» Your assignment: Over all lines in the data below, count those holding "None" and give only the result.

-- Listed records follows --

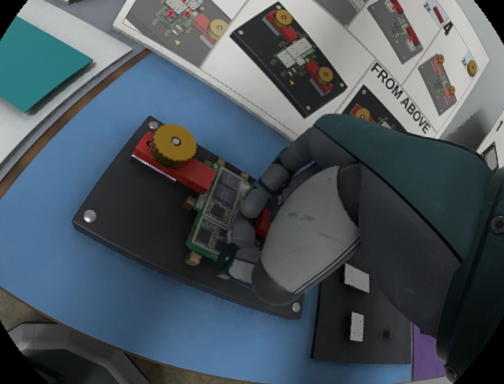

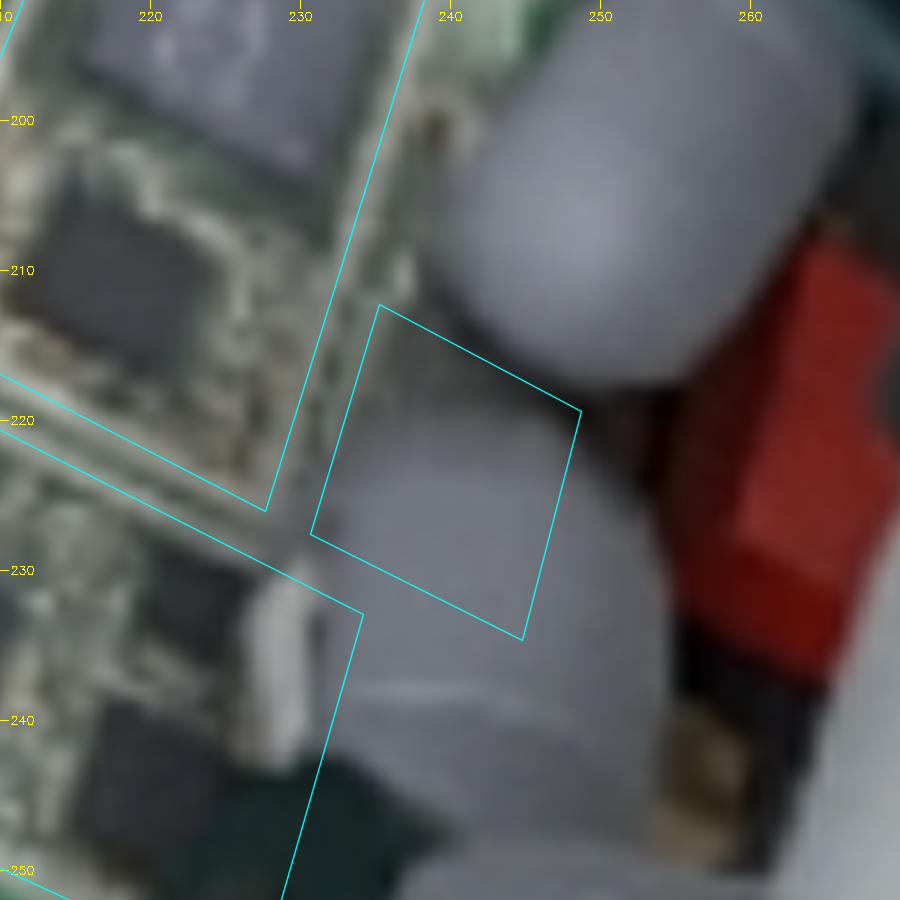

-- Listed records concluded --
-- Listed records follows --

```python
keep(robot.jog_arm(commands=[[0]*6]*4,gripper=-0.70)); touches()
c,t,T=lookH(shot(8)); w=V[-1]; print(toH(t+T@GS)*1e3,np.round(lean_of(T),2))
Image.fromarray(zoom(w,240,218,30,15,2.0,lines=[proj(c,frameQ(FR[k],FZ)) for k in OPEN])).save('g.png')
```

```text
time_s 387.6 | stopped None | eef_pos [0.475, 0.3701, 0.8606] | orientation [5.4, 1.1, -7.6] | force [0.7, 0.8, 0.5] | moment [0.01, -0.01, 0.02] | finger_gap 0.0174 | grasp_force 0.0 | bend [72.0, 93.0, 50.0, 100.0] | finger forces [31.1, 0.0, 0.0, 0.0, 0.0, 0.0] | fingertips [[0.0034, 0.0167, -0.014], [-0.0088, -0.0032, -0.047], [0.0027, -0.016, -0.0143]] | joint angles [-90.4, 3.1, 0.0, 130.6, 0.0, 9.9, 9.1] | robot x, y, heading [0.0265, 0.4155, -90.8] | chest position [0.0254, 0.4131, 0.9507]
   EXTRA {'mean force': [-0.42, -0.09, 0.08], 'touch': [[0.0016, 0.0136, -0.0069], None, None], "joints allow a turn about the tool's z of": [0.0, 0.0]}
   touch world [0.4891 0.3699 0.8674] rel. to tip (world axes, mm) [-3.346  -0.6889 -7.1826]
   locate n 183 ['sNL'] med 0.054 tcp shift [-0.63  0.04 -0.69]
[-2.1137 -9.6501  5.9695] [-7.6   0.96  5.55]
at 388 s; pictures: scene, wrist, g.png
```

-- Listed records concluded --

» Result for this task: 2